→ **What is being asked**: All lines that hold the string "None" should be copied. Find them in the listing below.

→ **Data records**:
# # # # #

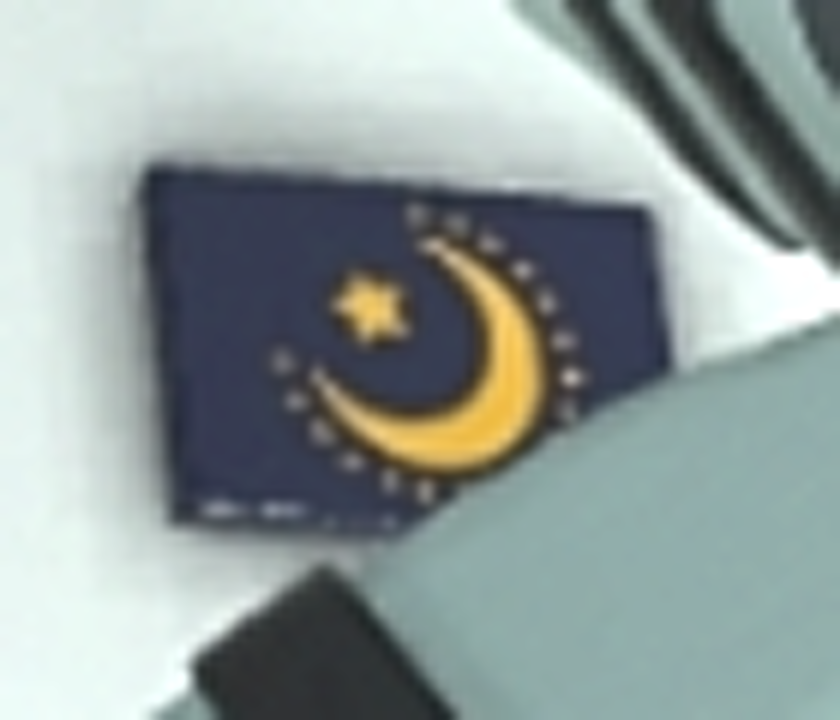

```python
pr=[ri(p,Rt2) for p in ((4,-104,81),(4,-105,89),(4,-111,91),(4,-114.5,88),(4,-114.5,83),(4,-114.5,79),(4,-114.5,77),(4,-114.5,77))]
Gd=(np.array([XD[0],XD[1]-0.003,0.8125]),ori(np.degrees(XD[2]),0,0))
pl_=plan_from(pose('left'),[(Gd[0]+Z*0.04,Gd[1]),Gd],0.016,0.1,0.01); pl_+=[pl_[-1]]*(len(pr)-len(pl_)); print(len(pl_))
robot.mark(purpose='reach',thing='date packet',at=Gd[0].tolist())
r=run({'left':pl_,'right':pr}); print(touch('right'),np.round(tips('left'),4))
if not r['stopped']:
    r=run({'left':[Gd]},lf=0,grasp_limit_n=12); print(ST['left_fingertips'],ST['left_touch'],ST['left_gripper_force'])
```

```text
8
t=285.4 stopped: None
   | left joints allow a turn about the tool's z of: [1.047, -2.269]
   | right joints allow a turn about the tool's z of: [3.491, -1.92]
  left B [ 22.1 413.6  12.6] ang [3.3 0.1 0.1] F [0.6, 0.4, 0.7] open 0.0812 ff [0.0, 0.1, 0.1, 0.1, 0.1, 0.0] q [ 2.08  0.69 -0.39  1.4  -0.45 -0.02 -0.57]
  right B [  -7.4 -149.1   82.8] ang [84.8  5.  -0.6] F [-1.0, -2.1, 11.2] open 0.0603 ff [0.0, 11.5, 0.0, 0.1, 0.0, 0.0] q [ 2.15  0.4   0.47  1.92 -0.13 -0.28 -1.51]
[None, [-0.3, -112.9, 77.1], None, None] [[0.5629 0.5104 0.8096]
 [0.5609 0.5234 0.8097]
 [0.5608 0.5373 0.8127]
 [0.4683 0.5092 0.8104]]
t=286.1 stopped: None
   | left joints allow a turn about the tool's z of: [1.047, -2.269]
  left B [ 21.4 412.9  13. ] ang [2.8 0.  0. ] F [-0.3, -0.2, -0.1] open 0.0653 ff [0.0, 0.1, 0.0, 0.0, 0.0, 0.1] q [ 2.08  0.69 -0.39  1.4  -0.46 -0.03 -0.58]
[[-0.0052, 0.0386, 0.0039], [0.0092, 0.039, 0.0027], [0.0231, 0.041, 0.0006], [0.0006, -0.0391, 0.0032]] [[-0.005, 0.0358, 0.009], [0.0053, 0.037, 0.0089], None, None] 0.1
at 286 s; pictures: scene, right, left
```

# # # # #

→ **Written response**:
t=285.4 stopped: None
[None, [-0.3, -112.9, 77.1], None, None] [[0.5629 0.5104 0.8096]
t=286.1 stopped: None
[[-0.0052, 0.0386, 0.0039], [0.0092, 0.039, 0.0027], [0.0231, 0.041, 0.0006], [0.0006, -0.0391, 0.0032]] [[-0.005, 0.0358, 0.009], [0.0053, 0.037, 0.0089], None, None] 0.1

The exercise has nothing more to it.